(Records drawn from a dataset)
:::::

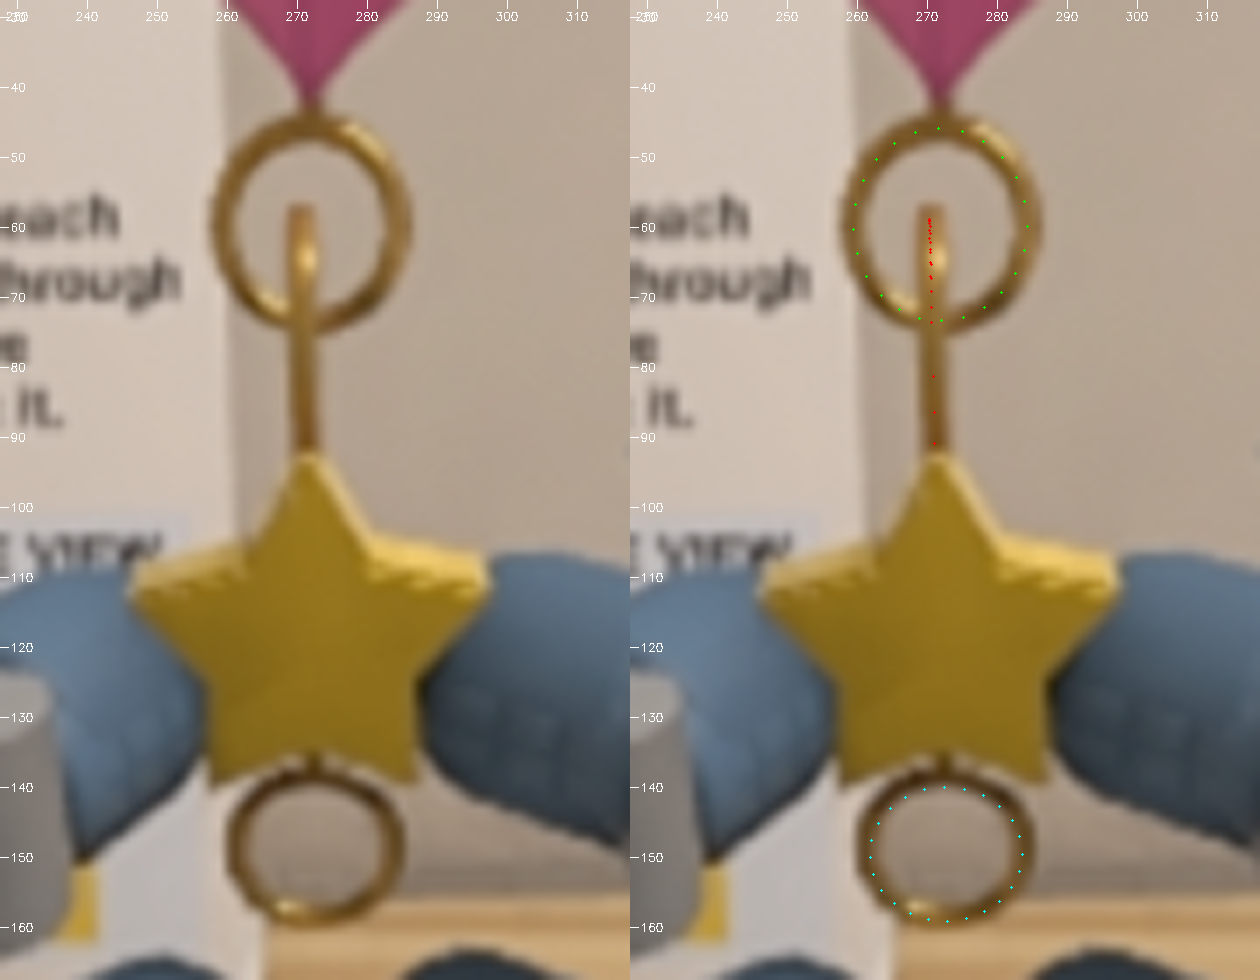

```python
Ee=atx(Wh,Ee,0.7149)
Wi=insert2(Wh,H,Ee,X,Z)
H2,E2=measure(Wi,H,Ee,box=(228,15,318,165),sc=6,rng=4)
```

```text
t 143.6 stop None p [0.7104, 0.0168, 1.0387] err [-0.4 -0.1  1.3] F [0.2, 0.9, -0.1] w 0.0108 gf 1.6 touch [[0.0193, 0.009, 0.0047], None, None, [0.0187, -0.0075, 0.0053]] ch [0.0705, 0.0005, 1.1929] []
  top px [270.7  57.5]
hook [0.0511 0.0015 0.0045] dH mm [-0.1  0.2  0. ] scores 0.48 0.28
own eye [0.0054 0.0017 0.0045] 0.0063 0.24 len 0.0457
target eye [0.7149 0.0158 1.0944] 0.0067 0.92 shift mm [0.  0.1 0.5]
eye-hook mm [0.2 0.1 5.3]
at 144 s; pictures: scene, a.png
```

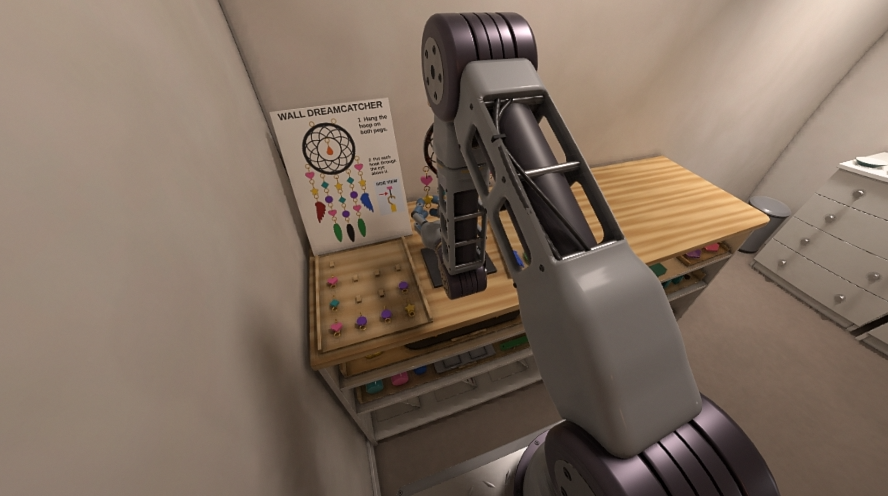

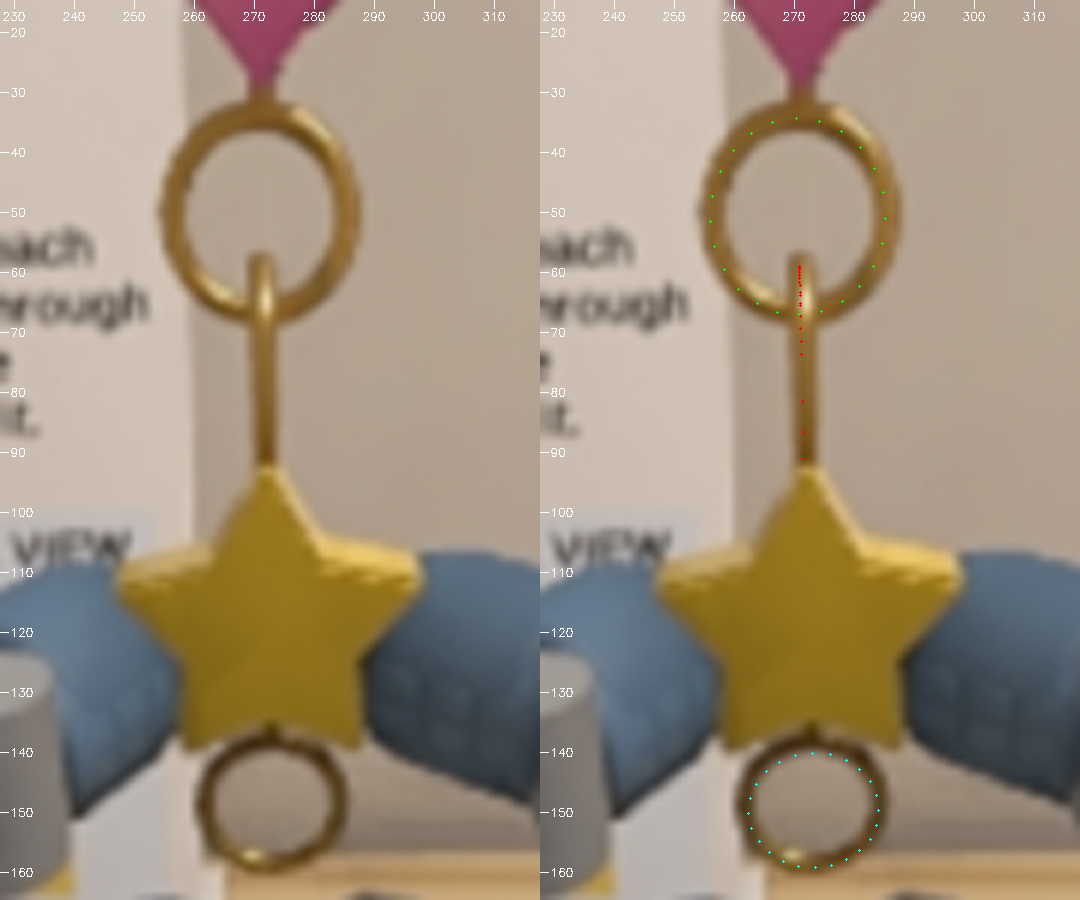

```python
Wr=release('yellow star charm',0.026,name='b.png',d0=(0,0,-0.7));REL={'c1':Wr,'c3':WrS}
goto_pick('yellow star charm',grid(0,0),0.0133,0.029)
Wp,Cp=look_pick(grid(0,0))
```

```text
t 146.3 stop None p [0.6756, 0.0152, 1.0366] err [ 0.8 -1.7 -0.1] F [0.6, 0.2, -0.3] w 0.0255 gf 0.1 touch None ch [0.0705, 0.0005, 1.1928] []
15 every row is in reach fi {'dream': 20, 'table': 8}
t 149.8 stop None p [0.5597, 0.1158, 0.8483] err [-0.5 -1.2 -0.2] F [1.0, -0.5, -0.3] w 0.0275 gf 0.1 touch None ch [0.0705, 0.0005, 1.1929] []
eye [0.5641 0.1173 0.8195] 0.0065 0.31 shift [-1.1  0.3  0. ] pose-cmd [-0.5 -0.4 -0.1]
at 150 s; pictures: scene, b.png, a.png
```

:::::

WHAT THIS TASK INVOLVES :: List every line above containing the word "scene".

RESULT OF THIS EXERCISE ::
at 144 s; pictures: scene, a.png
at 150 s; pictures: scene, b.png, a.png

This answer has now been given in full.